The Dwarf Clerk clicked her tongue.

She was taking time off from her duties as a Guild Receptionist in order to train a certain Half-Elf in the Art of Reading Fine Print. She had dragged her cute and sorry @ss into her ‘private staff lounge’ that was specifically her resting area for long work hours and long graveyard shifts.

The room was re-purposed so the Guild Clerk could also drag in any member of the Guild who have been misbehaving or acting especially rude to their own receptionist, and properly ‘re-program them’. So ignore the mace, the whip, the cat-o-nine flog and some questionable chains and leather straps, they’re only for the bad boys and girls in the guild hall.

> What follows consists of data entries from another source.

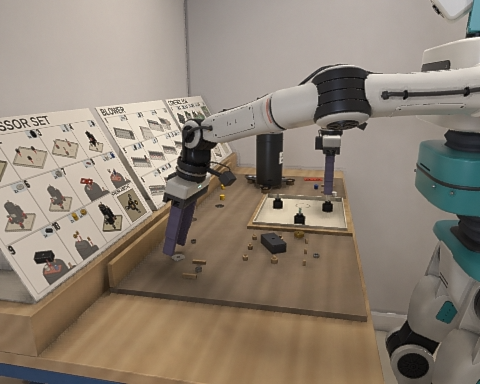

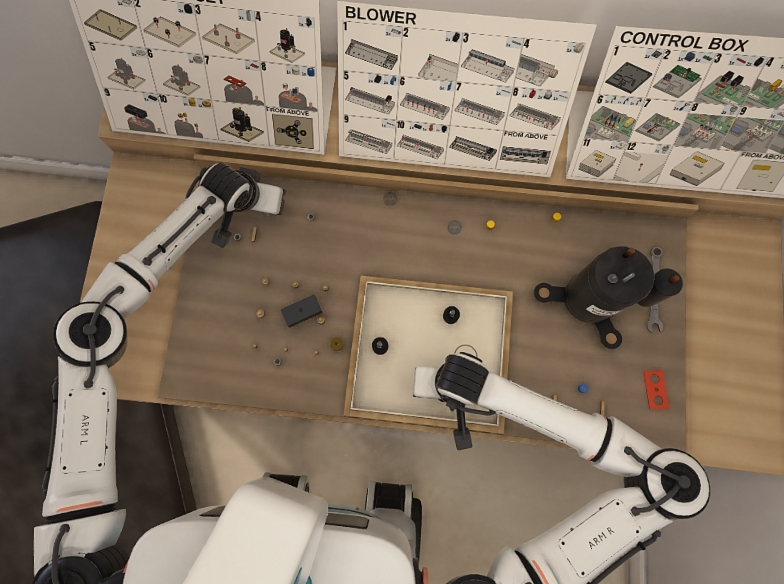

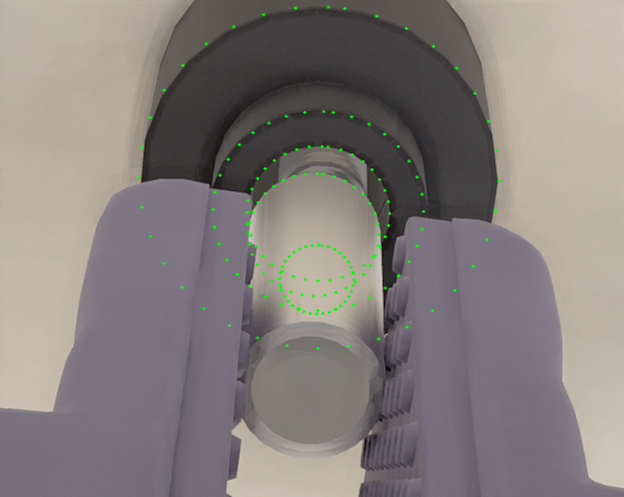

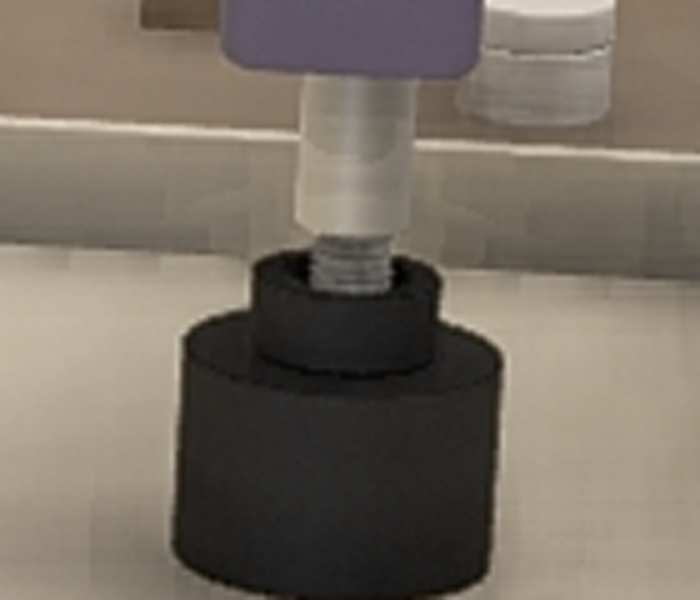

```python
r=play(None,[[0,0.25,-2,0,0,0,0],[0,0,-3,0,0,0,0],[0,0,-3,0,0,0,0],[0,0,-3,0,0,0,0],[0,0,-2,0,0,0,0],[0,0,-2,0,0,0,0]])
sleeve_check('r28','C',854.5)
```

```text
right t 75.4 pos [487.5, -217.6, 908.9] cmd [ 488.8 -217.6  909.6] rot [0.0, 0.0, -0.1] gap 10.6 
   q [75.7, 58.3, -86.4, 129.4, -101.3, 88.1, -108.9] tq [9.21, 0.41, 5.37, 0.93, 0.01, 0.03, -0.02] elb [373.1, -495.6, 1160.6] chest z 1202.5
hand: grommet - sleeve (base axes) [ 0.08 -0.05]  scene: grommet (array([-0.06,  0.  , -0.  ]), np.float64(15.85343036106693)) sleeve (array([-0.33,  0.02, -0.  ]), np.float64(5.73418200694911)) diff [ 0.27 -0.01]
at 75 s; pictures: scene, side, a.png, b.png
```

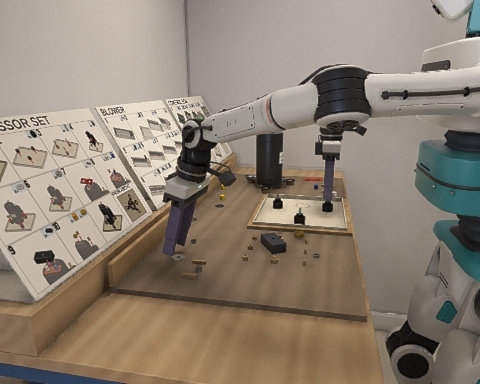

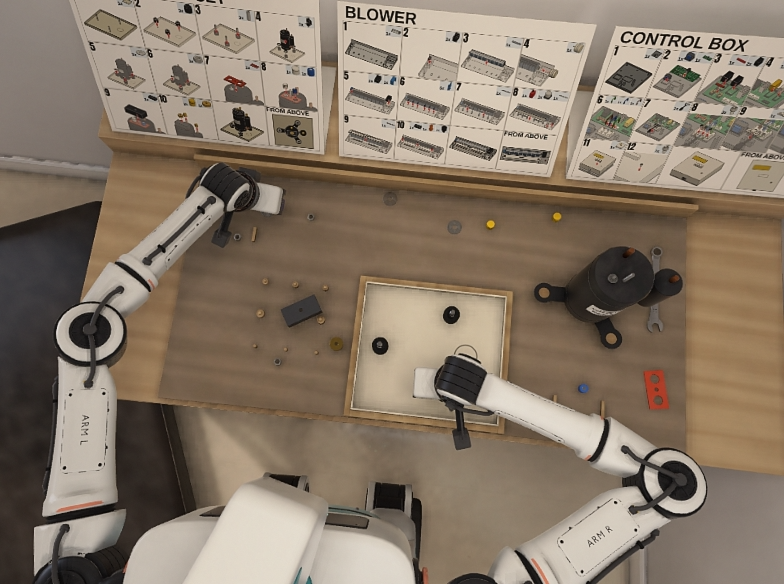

However, due to a certain arrival of a certain Half-Elf girl, she re-re-purposed this rest / torture / discipline chamber into a make shift lecture room. A classic film projector was inside, but sitting in a corner right now. The Dwarf Clerk had clear her coffee table for Pastrache to collapse over it, the latter's face buried in the bosom of a opened contract book.

As mentioned, it was as thick as the Half-Elf’s full thighs and an arm.

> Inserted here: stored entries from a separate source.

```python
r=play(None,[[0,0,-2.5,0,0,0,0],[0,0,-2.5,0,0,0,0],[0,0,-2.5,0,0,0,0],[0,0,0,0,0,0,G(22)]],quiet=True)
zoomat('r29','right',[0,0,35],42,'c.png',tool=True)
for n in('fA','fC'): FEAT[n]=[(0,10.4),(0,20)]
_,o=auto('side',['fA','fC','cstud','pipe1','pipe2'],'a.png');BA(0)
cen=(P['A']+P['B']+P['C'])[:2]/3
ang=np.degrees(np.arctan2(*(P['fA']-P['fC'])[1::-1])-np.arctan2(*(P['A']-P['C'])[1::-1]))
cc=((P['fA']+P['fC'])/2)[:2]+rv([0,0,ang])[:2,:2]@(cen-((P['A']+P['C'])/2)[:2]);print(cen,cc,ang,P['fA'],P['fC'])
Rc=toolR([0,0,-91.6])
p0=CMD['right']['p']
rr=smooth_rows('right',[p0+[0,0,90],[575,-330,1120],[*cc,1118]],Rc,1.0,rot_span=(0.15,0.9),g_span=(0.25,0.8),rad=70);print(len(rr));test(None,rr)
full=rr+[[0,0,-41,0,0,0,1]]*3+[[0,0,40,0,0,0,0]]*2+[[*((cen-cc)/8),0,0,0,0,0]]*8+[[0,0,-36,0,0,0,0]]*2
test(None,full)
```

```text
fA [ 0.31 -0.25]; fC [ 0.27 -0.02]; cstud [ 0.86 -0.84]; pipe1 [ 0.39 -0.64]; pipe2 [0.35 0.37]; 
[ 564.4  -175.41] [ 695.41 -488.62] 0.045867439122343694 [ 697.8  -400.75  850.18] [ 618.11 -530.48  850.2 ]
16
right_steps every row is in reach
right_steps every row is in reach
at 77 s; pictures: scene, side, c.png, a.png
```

“No matter where you go, the rules and regulations for being an Adventurer are all the same. This format you’ve signed can be found on the Ethereal Net Drive system. Heck, the Guild Manager downloaded this copy and has been using it ever since it was put into service 15 years ago… There’s very little ammendments to the contract, so reading the copy here is universally the same as any other Guild you would transfer to the future. Now finish it.”

“…I am finished. M-my body can’t take it any more. M-my brain is splitting in places no woman should ever dream of splitting… i-is my face melting in a weird way.”

“Not the way I want. There's no buring lust at all.”

“.........Wh-What?”

“Read.”

<< Dwarf Clerk cast non-magical COMMAND on you.>>  << You are forced to follow her instructions. Super Effective. >>

“Sob. Spare meeeeeeee..."”

The Dwarf Clerk ignored the Half-Elf’s whine, all the while sitting on another counter. She had the expression a school teacher would give to a child in detention, and she crossed her short legs the same way a dominatrix would to earn absolute obedience in the situation.

The icing on the cake was the horsewhip she had in one hand, and tapping the leather flap end into her other palm.

Even if the Half-Elf was two times her size, the fire of rebellion could never ignited under these circumstances. Like wet powder.

Win the war before it starts. Genius (#SunTzuProud).

“… Say, Elf.”

“Half-Elf……..Somehow I wanted to say something cool to make myself feel better, but remembing I’m half-blooded has only make me more depressed…Sob…”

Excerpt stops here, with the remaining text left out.